WahanaNews Jabar | Para petani garam Cirebon mengeluarkan semua keluh kesahnya di hadapan Kepala Staf Kepresidenan (KSP) Moeldoko saat berkunjung ke Desa Rawaurip, Kecamatan Pangenan, Kabupaten Cirebon, Jawa Barat, Jumat (8/10/2021).
Petani garam meminta Moeldoko untuk menyampaikan dan membuat kebijakan yang bisa meningkatkan kesejahteraannya, mengingat kebijakan impor garam yang dilakukan pemerintah akhir-akhir ini membuat harga garam anjlok dan berdampak terhadap pendapatan para petani.
Baca Juga:
Terkait Polemik Razia RM Padang non-Minang di Cirebon Polisi Lakukan Mediasi
"Banyak permasalahan di petani garam. Salah satunya soal harga yang terus anjlok. Karena, di sini petani tidak bisa menjual langsung ke perusahaan atau PT. Kami menjualnya ke tengkulak, dan harganya ditentukan tengkulak," kata Ismail Marzuki (34), petani garam.

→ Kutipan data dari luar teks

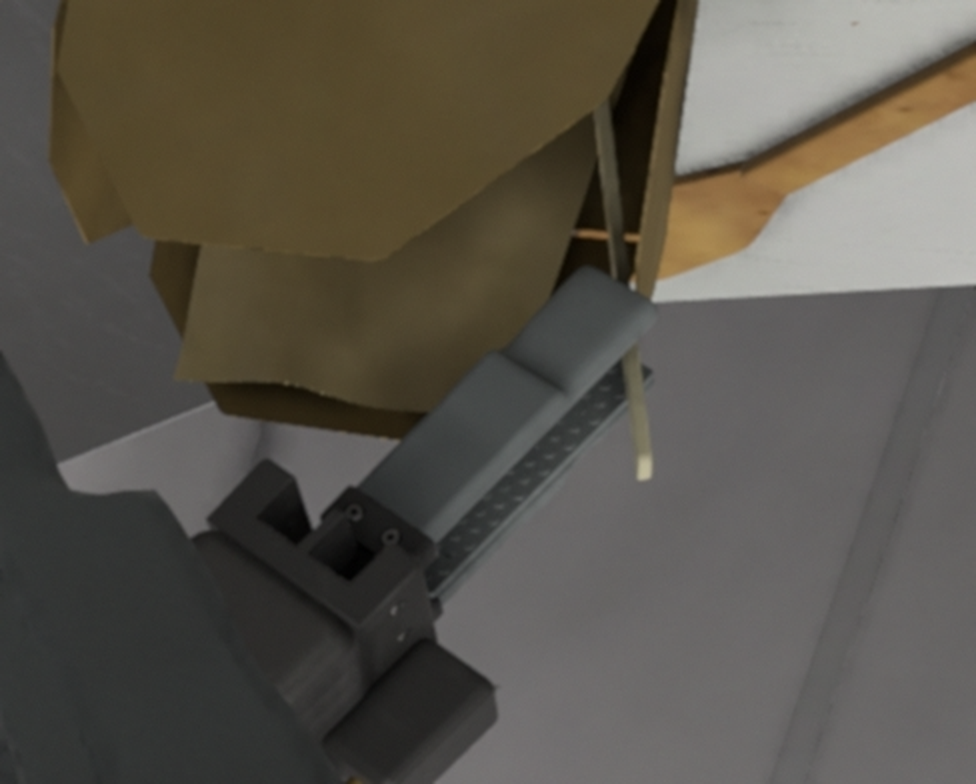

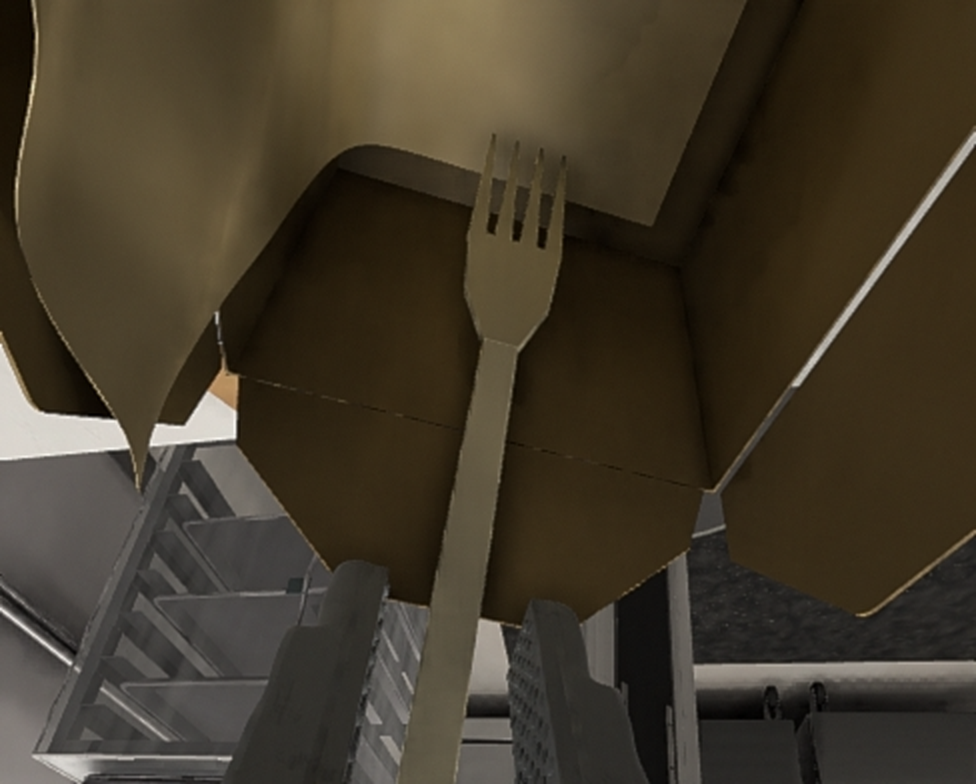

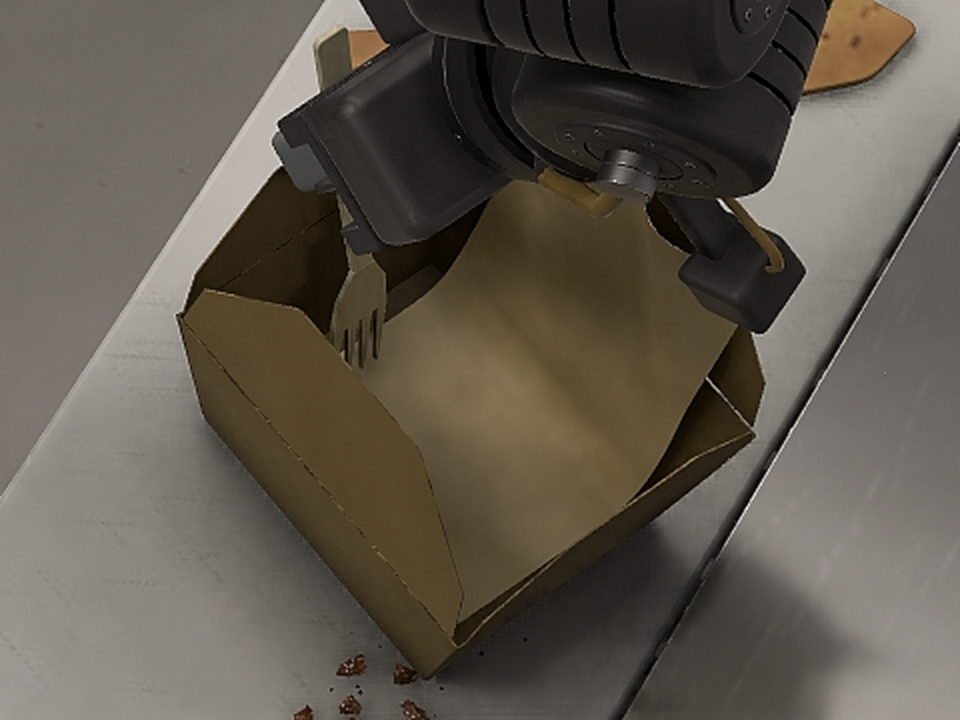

Ismail mengatakan harga garam rakyat di Cirebon sempat dihargai Rp 100 per kilogramnya. Kondisi demikian membuat petani kesulitan untuk menutupi ongkos produksi. Garam hasil produksi petani pun menumpuk di gudang. Kondisi demikian, dikatakan Ismail, dipengaruhi dengan beredarnya garam impor di pasaran.
"Saat ini harga garam Rp 500 per kilogramnya. Pada Juli hingga Agustus sempat Rp 300 per kilogramnya," ucapnya.
Baca Juga:
PT Rohto Laboratories dan Bank Resona Perdania Bagikan Kacamata Gratis Hari Penglihatan Sedunia
"Garam di sini melimpah. Pemerintah jangan membuat kebijakan impor garam. Katanya garam lokal tidak bagus kualitas untuk industri. Padahal, kami siap bersaing," tutur Ismail menambahkan.
Selain mengeluhkan harga yang anjlok karena persaingan dengan garam impor, dia juga meminta agar pemerintah menerbitkan kebijakan terkait harga eceran tertinggi (HET) untuk garam rakyat. Selama ini, lanjut Ismail, harga garam petani disesuaikan dengan keinginan tengkulak.
"Pemerintah juga harus menentukan kebijakan HET garam. Sebab, selama ini belum ada HET garam sehingga harga dapat mudah dipermainkan oleh pasar maupun oknum lainnya," ujar Ismail.
Senada disampaikan Camat Pangenan Bambang Setiadi. Menurutnya, dalam beberapa tahun terakhir harga garam selalu anjlok. Bambang mempertanyakan soal regulasi peningkatan kualitas petani garam. Ia juga menyinggung soal kebijakan impor.
"Kita berpacu dengan impor. Memang ada kewajiban untuk impor, tapi di sisi lain kami ingin mempertahankan industri garam agar tak tersisihkan," ucapnya.
"Kita ingin ada kepastian regulasi soal garam rakyat. Ini tentu berkaitan dengan kesejahteraan petani garam," kata Bambang.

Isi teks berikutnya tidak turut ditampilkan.